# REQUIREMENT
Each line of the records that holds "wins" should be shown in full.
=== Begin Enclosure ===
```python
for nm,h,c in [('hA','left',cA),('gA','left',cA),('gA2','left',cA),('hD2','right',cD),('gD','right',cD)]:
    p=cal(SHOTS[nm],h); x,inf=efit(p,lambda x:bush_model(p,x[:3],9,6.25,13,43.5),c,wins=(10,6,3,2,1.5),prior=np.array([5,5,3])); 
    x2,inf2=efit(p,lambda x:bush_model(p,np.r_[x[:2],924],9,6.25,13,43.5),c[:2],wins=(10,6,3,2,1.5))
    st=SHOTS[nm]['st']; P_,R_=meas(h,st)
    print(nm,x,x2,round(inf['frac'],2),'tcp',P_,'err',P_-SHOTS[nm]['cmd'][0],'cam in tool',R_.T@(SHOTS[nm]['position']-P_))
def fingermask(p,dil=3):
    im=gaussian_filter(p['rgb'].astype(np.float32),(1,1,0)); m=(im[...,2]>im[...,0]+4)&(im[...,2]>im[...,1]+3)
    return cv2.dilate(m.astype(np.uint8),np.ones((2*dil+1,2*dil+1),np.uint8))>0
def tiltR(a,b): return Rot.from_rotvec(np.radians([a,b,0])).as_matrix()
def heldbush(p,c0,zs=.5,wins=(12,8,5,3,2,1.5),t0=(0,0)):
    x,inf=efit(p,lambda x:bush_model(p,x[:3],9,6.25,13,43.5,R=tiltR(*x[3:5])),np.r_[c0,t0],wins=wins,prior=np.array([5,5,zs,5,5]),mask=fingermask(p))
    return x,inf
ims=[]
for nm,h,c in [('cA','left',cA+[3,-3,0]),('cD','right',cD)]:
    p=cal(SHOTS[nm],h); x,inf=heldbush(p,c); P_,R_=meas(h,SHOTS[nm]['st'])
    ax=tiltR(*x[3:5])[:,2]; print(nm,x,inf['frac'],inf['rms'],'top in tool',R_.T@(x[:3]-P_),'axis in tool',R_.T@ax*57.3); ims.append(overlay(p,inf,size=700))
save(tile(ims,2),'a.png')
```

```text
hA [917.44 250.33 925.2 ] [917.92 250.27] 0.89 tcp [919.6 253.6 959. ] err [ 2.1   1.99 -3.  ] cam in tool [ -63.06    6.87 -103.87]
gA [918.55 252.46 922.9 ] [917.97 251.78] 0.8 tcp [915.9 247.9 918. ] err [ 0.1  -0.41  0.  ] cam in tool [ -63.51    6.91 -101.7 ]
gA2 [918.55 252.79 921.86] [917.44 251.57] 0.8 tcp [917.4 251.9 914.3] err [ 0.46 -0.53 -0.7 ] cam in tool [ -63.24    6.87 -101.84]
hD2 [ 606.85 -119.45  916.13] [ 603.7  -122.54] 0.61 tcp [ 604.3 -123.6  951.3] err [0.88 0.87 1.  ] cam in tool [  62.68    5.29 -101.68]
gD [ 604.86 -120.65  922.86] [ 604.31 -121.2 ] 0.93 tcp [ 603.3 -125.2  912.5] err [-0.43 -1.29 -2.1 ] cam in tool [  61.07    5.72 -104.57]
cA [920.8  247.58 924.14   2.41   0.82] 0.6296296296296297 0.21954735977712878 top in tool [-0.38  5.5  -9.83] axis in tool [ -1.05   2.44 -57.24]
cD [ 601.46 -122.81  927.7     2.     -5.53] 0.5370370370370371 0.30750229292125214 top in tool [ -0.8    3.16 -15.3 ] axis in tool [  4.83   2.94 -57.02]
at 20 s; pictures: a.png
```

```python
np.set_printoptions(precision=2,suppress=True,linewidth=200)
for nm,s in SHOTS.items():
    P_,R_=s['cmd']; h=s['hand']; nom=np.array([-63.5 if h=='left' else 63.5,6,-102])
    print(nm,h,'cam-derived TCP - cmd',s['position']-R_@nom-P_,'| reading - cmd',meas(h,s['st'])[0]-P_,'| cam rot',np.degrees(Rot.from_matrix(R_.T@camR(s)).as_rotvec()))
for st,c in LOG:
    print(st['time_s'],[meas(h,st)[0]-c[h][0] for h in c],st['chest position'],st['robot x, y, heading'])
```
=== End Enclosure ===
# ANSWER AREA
    p=cal(SHOTS[nm],h); x,inf=efit(p,lambda x:bush_model(p,x[:3],9,6.25,13,43.5),c,wins=(10,6,3,2,1.5),prior=np.array([5,5,3])); 
    x2,inf2=efit(p,lambda x:bush_model(p,np.r_[x[:2],924],9,6.25,13,43.5),c[:2],wins=(10,6,3,2,1.5))
def heldbush(p,c0,zs=.5,wins=(12,8,5,3,2,1.5),t0=(0,0)):
    x,inf=efit(p,lambda x:bush_model(p,x[:3],9,6.25,13,43.5,R=tiltR(*x[3:5])),np.r_[c0,t0],wins=wins,prior=np.array([5,5,zs,5,5]),mask=fingermask(p))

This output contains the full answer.